Бородатая женщина желает познакомиться - Наталья Александрова
Шрифт:
Интервал:
Закладка:
Я машинально бросила взгляд на телевизионный экран… и застыла как громом пораженная.
На экране демонстрировали фотографии двух человек – мужчины и женщины. Причем если женщина была мне совершенно незнакома, то мужчину я сразу узнала, несмотря на плохое качество снимка.
Это был Борис Алексеевич Ланский, тот самый человек, который всего два дня назад в этой самой квартире инструктировал меня по поводу привычек Бонни.
Я вслушалась в голос за кадром.
– …удалось выяснить личность двух россиян, погибших в автокатастрофе на шоссе неподалеку от Марселя.
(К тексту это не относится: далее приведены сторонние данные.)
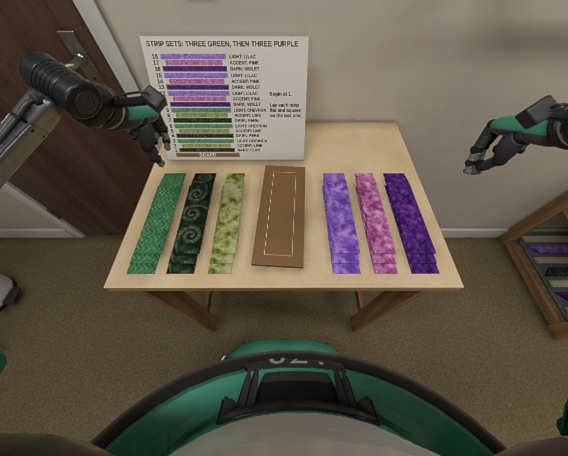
Это Борис Алексеевич и Нелли Владимировна Ланские, туристы из Санкт-Петербурга…
– О господи! – выдохнула я и без сил опустилась на ковер.
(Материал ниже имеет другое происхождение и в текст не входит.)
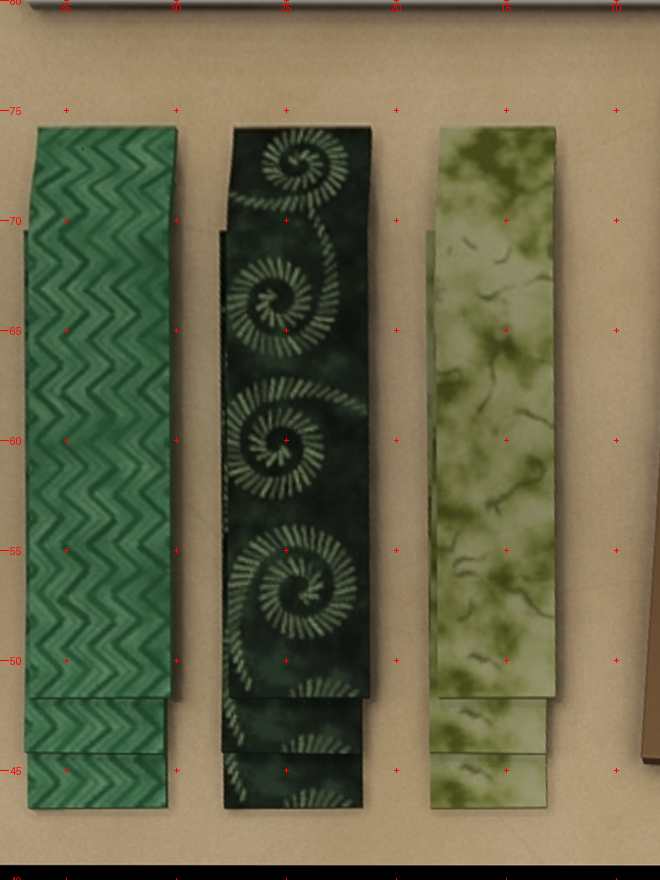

Я плюхнулась прямо рядом с Бонни, и он тут же уткнулся мордой мне в колени. Его ужасный вой стал тише, перешел в едва слышные подвывания и самые настоящие всхлипывания.
Он всхлипывал совершенно как человек, как страдающий ребенок, и я с изумлением увидела, как по его устрашающей морде сползает слеза…
Не знаю, как уж Бонни понял, что случилось с его хозяевами, но одно знаю точно – он был очень к ним привязан… по крайней мере к хозяину, и теперь переживал самое настоящее, человеческое горе.
– Что же делать?.. – проговорила я, обняв эту огромную башку. – Что же теперь делать?
Конечно, для меня этот вопрос имел совершенно другой смысл, чем для Бонни: я с его хозяином была едва знакома, но мое положение в этой квартире, и так-то довольно сомнительное, после их смерти стало уж совсем шатким. Стоит здесь появиться какому-нибудь представителю власти – и меня тут же выпроводят вон…
А что тогда будет с Бонни? Кто будет за ним присматривать, кто будет выводить его на прогулки, кто будет включать для него телевизор и следить, чтобы он не писал на статую Фемиды?
Я снова машинально взглянула на экран.
Там опять показывали фотографии погибших супругов, диктор рассказывал душераздирающие подробности катастрофы… но я изумленно уставилась на фотографии.
В первый момент я была так поражена самим фактом гибели Ланских, что не обратила внимания на одну удивительную вещь.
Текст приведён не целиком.